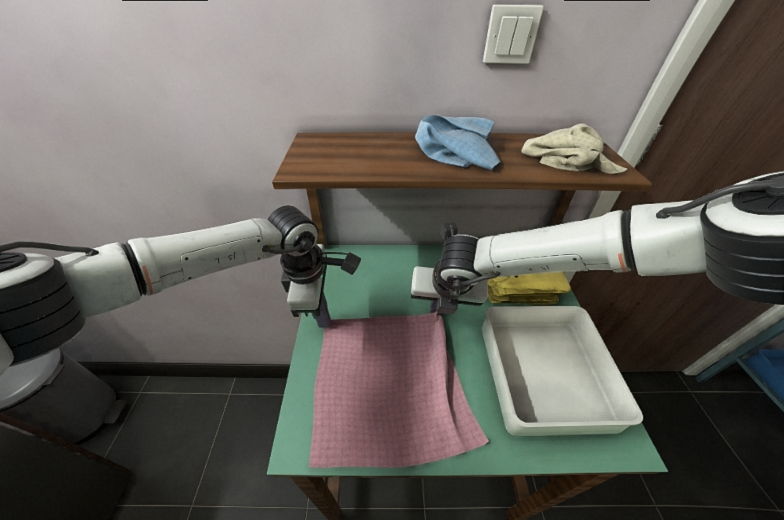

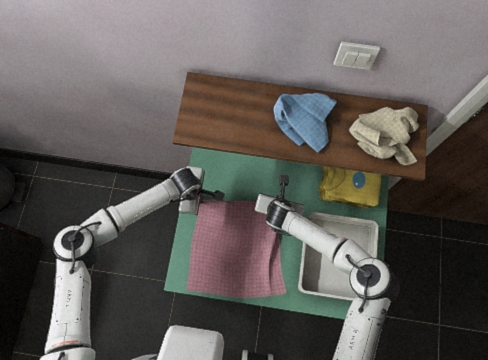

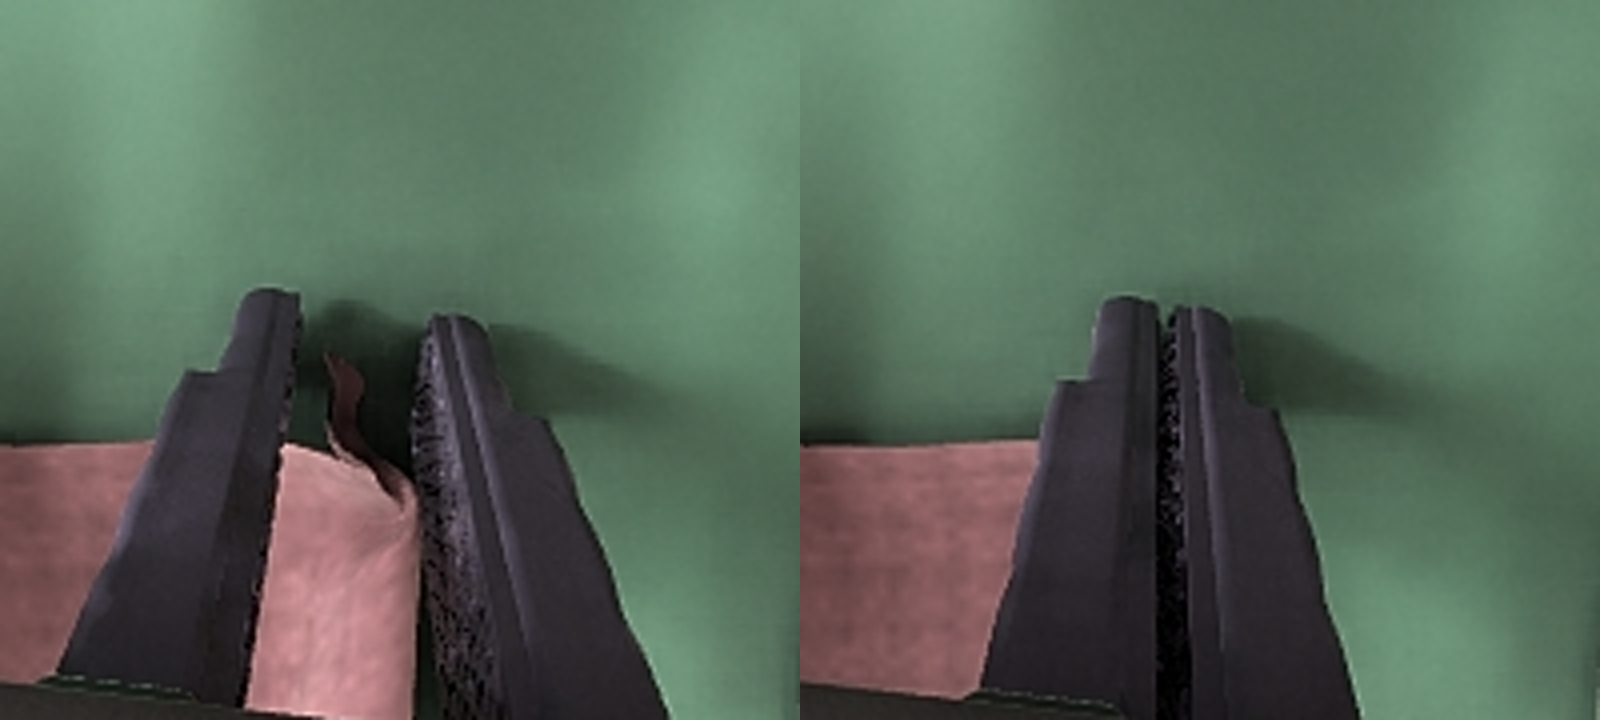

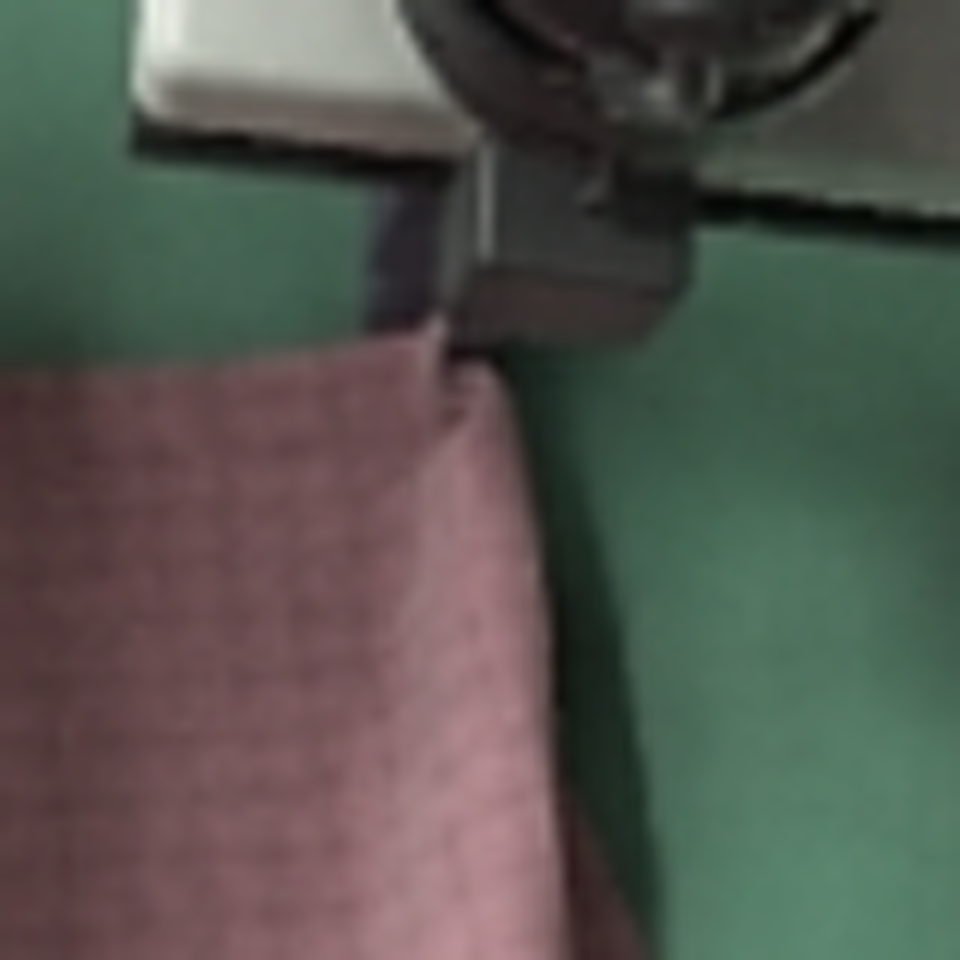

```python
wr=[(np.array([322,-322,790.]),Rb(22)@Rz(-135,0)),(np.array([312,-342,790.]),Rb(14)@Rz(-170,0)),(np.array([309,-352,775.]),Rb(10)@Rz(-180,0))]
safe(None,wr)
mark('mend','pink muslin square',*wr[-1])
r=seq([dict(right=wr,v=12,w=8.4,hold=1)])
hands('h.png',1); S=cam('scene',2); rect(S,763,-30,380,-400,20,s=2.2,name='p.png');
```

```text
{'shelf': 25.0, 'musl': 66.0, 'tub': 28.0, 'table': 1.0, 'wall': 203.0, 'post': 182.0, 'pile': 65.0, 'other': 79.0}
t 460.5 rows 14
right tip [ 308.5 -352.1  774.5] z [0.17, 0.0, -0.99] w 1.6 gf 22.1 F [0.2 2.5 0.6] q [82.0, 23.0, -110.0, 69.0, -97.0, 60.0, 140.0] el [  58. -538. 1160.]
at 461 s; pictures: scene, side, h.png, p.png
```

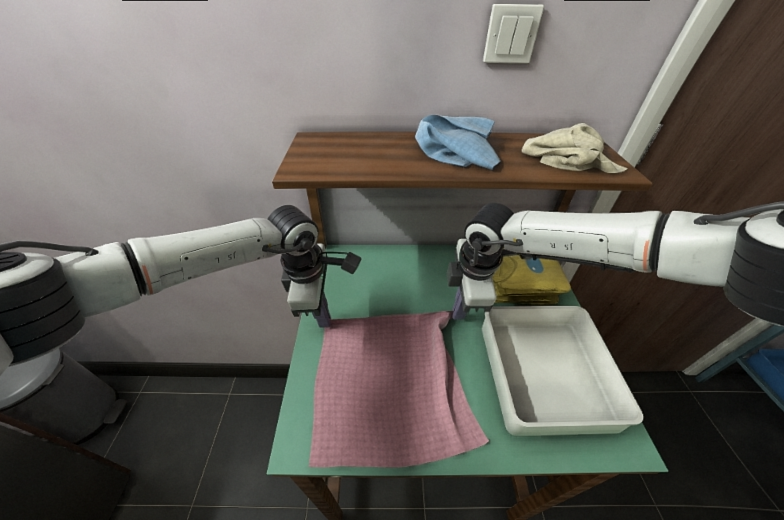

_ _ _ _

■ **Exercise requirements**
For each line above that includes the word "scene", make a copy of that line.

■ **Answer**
hands('h.png',1); S=cam('scene',2); rect(S,763,-30,380,-400,20,s=2.2,name='p.png');
at 461 s; pictures: scene, side, h.png, p.png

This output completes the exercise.